Many investors were surprised by the European Central Bank’s (ECB) announcement that they would begin purchasing investment-grade corporate debt to help ease financing conditions in a struggling Eurozone economy. While positive for the economy, the ECB’s decision to buy the debt of investment grade-rated non-financial European companies will likely accelerate the downward pressure on corporate credit yields, making it even more difficult for European investors to meet their investment return targets. Likewise, across the globe, the implementation of negative interest rates in Japan is having a similar effect on Asian investors’ ability to source yield.
But things are not be as bleak as they may appear. Through a combination of policy tightening in the United States, changes to the inbound bond market purchasing quota in China, and actions by the ECB, there are now, what some may think of as unorthodox solutions for European investors that will allow them to increase yield without necessarily having to increase risk.
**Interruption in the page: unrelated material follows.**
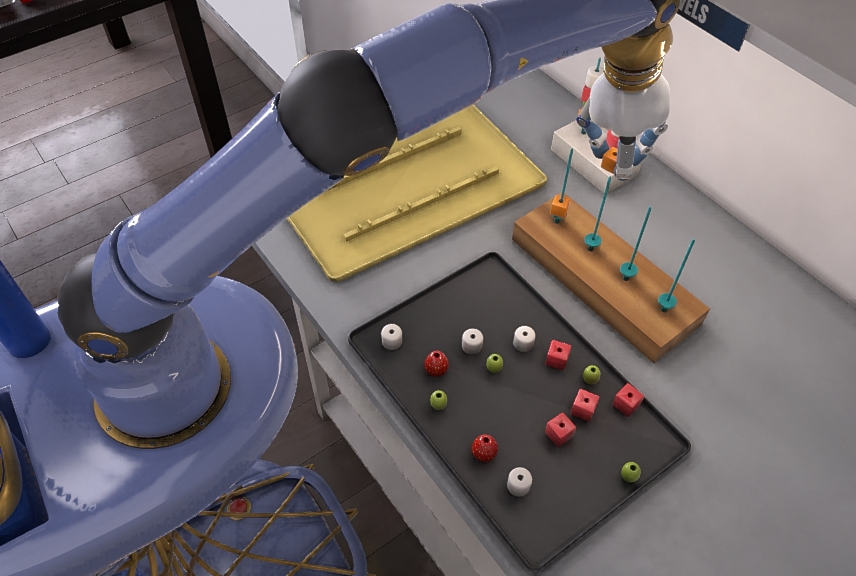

With the recent action by the ECB making it harder to get yield, one of the first unorthodox solutions for investors to consider is lightly managed, target duration, U.S. credit strategies. If I break this down, lightly managed is similar to buy and hold in that turnover is significantly lower (less than 10% per annum) than traditional actively managed strategies and trading typically only occurs to replace maturing bonds or address credit concerns. The sweet spot of targeted duration is between three and five years, where we are already starting to see increased demand from investors. And last, the U.S. credit component. U.S. credit can offer significantly higher yields than European investment grade bonds by holding on to them rather than trying to generate alpha from total return opportunities. Historically, this goes against what has traditionally been the case in Europe where corporate credit investing has been more actively managed. The shift to harvest yield will only precipitate this trend.
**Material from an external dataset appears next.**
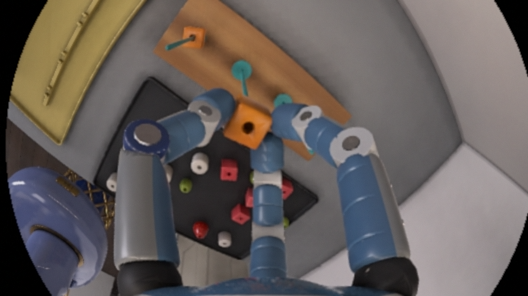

Another unorthodox solution for investors to consider is tapping into parts of the U.S. market historically only accessed by U.S. investors, like U.S. municipal bonds and mortgage derivatives. For starters many U.S. municipal bonds provide higher yields than U.S. Treasurys and have low correlations to other fixed income asset classes. In addition, they have significantly lower default rates than U.S. investment-grade credit and European investors have almost no exposure. On the other hand, mortgage derivatives, representing pools of agency U.S. mortgages, have no exposure to corporate credit risk and are a non-credit option for those who fear the end of the credit cycle and can be structured to have low sensitivity to rates. Overall, U.S. municipal bonds and mortgage derivatives offer diversification benefits to European investors who are looking to de-risk by lowering exposure to highly concentrated parts of their portfolios.
The last unorthodox solution for investors to consider is taking advantage of the opportunities created by recent regulatory shifts in Europe and China. Despite the recent negative performance of bank stocks, bonds, and capital securities, the ECB appears to have given banks the tools to protect the earning capacity by allowing them to borrow from the ECB at negative rates; thereby shifting the delivery mechanism of quantitative easing away from weakening the currency and back to encouraging lending. This is good news for banks and benefits investors. Strategies that invest across the capital structure of global banks will take advantage these regulatory shifts and provide investors with an alternative solution that has low correlation to rates and equities with an investment grade credit quality bias. In China, the People’s Bank of China recently removed an inbound quota that permits access to the third largest bond market in the world (behind the United States and Japan) for non-Chinese investors. The yield on one-year Chinese sovereign debt is approximately 2.2% and the yield on one-year quasi sovereigns is approximately 1.0% higher. These yields are still attractive for investors seeking short-dated, high-quality fixed income solutions, even after you subtract approximately 1.2% to hedge the currency.
Recent moves by the ECB late last week will make it much harder for European investors to attain their yield targets going forward and will need to find new avenues in order to do so. At first glance, to achieve these yield targets it would seem the logical solution would be add more risk to your portfolio, but we believe that is not necessarily the case. The real solution is to think differently and look outside the box of traditional investment options.